Question
Predict the major product and mechanism (SN1 vs SN2) when:
(a) 2-bromobutane reacts with aqueous NaOH at room temperature. (b) Tertiary butyl bromide reacts with aqueous NaOH. (c) Methyl bromide reacts with NaCN in DMSO.
Justify your answers with reasoning about substrate, nucleophile, and solvent.
Solution — Step by Step
SN2 favoured by:
- Primary or methyl substrate
- Strong, charged nucleophile
- Polar aprotic solvent (DMSO, DMF, acetone)
SN1 favoured by:
- Tertiary substrate (stable carbocation)
- Weak or neutral nucleophile
- Polar protic solvent (water, alcohol)
Substrate is secondary (borderline). Nucleophile is strong (favours SN2). Solvent is water — polar protic (favours SN1).
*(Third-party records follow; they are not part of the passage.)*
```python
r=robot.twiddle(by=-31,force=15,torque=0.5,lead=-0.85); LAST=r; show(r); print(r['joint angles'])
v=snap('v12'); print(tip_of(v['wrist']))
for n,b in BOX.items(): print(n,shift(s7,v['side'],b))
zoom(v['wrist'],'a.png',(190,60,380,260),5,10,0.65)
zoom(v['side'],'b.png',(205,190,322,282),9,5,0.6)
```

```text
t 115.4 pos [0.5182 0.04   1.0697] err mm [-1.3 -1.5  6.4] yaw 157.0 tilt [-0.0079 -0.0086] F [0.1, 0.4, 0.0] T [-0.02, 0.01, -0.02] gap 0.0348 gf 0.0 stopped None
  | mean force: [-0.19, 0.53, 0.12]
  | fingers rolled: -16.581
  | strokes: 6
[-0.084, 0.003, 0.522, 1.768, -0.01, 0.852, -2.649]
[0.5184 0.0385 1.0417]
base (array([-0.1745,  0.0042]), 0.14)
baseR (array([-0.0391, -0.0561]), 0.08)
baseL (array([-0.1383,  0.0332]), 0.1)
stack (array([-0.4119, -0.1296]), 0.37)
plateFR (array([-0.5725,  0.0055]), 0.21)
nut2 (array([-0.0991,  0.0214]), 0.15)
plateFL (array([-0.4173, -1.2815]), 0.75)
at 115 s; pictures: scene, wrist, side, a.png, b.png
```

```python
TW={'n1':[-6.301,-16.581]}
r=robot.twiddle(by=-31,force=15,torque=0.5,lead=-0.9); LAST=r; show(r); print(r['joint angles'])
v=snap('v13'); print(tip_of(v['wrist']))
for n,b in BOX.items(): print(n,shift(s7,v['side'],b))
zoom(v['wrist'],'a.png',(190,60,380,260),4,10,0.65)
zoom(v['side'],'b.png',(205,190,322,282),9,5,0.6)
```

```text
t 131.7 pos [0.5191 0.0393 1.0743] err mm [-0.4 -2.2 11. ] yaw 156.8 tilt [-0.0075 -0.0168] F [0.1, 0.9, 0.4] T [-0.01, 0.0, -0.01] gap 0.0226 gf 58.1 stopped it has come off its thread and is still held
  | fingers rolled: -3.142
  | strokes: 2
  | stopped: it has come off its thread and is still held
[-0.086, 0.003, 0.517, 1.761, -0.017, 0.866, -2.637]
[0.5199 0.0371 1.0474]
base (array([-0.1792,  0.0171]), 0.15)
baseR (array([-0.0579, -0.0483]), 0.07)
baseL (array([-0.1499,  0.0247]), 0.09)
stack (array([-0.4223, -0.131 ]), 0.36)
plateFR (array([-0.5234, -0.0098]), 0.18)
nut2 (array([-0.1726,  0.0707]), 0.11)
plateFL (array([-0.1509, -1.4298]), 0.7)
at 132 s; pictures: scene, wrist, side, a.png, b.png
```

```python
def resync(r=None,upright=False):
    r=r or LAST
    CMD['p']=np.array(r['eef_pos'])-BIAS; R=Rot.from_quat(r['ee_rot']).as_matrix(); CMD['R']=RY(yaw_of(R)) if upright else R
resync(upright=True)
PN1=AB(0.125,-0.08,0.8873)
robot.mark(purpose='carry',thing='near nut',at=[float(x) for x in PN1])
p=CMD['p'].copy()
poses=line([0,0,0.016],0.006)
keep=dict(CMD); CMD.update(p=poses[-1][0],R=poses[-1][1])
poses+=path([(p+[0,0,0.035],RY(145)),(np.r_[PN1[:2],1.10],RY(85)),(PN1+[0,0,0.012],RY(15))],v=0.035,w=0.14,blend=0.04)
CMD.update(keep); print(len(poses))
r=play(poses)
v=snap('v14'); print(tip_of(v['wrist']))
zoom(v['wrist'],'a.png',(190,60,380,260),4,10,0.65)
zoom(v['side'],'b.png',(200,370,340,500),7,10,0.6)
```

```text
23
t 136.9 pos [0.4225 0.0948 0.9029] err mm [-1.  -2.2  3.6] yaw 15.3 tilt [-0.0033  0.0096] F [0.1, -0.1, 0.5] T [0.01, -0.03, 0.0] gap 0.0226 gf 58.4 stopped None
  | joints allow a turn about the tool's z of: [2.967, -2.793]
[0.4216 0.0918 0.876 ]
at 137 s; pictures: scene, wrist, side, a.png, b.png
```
For secondary haloalkanes with a strong nucleophile, SN2 typically wins narrowly. Product: butan-2-ol, with inversion of configuration at the chiral centre (Walden inversion).
Substrate is tertiary — SN2 is sterically blocked. Tertiary cation is stable. Polar protic solvent stabilises the cation.
Mechanism: SN1. Product: t-butyl alcohol (2-methylpropan-2-ol). The product is racemic if the carbon were chiral, since the planar carbocation can be attacked from either face.
Substrate is methyl — only SN2 is possible (no carbocation stability). Nucleophile is strong. Solvent DMSO is polar aprotic — does not solvate the nucleophile, keeping it “naked” and reactive.
Mechanism: SN2. Product: acetonitrile (). Reaction is fast.
Why This Works
Solvent choice is the most underappreciated factor. Polar protic solvents (water, methanol) stabilise carbocations and ions through H-bonding — this favours SN1. Polar aprotic solvents stabilise the cation but leave anions un-solvated, so the nucleophile is more reactive and SN2 races ahead.
The substrate hierarchy is rigid: methyl/primary do SN2, tertiary does SN1. Secondary is the battleground where solvent and nucleophile decide.
Alternative Method
Use the rate-law diagnostic. SN2 is second-order overall (depends on both substrate and nucleophile). SN1 is first-order (depends only on substrate). If a problem gives kinetic data, this is the cleanest tell.
Common Mistake
Students predict SN1 for primary substrates because the solvent is polar protic. Wrong — substrate trumps solvent. A primary cation is too unstable to form, so SN2 is the only option regardless of solvent.